The artist initially used The Store to exhibit and sell objects made of painted plaster, such as Mannikin with One Leg, 1961. Oldenburg wanted his representational works to reflect the images of every day life in the city. The human-scale size of the sculpture in relation to the other works being sold at The Store sets the object apart from the smaller products being produced at the time. Mannikin with One Leg, constructed of plaster, enamel, and muslin was, like the other earlier works manufactured in The Store, "blotched, spattered, and overpainted like a city wall" (ibid, p. 65). While the precedent of this interest in consumer goods and urban debris was set by the Dadaists, the splattered manner in which Oldenburg painted Mannikin with One Leg recalls the style of the Abstract Expressionist, Jackson Pollock.

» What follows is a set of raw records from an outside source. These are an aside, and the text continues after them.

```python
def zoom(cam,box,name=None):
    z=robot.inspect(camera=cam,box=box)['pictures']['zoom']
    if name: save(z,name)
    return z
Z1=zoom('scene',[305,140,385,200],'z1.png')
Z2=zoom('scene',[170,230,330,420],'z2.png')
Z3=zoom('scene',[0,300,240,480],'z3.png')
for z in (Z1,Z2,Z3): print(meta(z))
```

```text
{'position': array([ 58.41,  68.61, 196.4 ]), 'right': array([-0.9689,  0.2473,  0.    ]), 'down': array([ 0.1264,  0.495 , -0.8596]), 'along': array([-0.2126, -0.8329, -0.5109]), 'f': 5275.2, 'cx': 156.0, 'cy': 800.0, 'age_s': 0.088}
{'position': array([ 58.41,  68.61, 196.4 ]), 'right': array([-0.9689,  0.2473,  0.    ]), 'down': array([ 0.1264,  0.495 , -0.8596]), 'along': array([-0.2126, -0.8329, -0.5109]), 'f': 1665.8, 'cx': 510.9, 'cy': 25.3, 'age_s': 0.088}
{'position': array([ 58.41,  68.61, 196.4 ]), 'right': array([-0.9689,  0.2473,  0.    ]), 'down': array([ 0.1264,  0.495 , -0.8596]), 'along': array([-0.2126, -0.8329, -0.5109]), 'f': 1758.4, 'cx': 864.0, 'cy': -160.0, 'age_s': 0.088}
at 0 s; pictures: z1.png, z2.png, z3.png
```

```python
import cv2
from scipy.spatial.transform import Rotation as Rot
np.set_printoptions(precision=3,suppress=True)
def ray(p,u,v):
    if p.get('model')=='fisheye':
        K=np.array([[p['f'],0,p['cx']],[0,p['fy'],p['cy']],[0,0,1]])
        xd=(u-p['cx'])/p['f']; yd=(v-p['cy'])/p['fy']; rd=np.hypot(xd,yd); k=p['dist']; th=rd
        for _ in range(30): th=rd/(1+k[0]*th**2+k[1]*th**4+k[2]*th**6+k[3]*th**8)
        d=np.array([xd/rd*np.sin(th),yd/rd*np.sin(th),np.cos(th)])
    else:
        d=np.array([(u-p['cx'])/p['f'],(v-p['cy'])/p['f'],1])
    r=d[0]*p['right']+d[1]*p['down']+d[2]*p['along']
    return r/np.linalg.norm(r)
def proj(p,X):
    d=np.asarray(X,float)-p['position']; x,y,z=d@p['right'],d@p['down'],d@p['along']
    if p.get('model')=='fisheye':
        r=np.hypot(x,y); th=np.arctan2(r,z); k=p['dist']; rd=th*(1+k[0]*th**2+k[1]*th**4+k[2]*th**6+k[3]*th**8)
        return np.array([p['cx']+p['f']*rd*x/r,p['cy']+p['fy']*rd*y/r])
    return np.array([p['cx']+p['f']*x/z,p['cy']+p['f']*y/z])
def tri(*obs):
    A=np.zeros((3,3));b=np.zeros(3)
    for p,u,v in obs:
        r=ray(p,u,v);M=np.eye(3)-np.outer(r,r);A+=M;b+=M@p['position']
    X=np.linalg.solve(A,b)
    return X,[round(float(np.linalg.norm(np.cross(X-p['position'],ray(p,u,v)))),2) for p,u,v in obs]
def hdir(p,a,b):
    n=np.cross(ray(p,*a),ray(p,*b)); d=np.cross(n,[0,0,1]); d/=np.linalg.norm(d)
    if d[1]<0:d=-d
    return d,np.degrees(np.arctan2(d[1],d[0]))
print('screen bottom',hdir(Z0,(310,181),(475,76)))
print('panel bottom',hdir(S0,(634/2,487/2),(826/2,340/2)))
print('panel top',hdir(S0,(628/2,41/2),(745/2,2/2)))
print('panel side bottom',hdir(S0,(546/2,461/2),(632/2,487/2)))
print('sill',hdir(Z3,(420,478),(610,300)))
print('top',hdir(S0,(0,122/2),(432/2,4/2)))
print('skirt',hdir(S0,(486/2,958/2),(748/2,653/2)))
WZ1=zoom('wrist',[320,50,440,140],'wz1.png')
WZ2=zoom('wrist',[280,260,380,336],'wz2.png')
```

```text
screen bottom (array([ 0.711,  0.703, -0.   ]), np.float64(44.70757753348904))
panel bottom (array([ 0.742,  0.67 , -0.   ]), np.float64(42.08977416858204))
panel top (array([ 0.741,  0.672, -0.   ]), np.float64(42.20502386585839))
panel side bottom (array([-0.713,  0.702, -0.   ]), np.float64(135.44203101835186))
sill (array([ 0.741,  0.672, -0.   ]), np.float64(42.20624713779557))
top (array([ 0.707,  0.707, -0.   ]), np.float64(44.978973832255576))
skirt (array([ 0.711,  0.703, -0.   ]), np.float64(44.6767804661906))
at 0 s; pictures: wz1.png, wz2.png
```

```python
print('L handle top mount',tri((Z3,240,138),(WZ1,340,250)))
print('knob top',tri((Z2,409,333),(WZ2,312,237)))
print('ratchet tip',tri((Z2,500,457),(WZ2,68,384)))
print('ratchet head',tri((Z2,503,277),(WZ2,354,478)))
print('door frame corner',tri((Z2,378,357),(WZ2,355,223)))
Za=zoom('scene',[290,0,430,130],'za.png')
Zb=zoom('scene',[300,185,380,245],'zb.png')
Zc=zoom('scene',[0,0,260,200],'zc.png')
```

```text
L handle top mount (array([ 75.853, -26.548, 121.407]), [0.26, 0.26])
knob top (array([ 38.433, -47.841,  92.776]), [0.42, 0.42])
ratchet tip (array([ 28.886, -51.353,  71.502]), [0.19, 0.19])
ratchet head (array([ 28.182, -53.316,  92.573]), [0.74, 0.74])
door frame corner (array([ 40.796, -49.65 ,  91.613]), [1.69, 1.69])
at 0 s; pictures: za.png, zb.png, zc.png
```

Pop Art hit America full force at the outset of the 1960s and the presence of Oldenburg's Store as a museum/store/theatre was testimony to the new-found interest in the mundane aspects of the everyday and American consumer culture. Artists associated with this movement, such as Warhol, Lichtenstein and Oldenburg, realizing the potential of the everyday environment such as advertisements, comics, store-bought products and other aspects of popular culture validated these objects as art forms themselves. Although these Pop Artists reacted against the Abstract Expressionists, their pictorial depictions were nonetheless dependent on the innovations of their predecessors. While Warhol based his works on consumerism and mass media, Lichtenstein found inspiration in the mass produced comic-strips of the 1960s. Oldenburg, like his contemporaries, was interested in the notion of art as a business; however, unlike the more graphic works of Warhol and Lichtenstein, Oldenburg wanted to portray the raw power of "fleshy matter."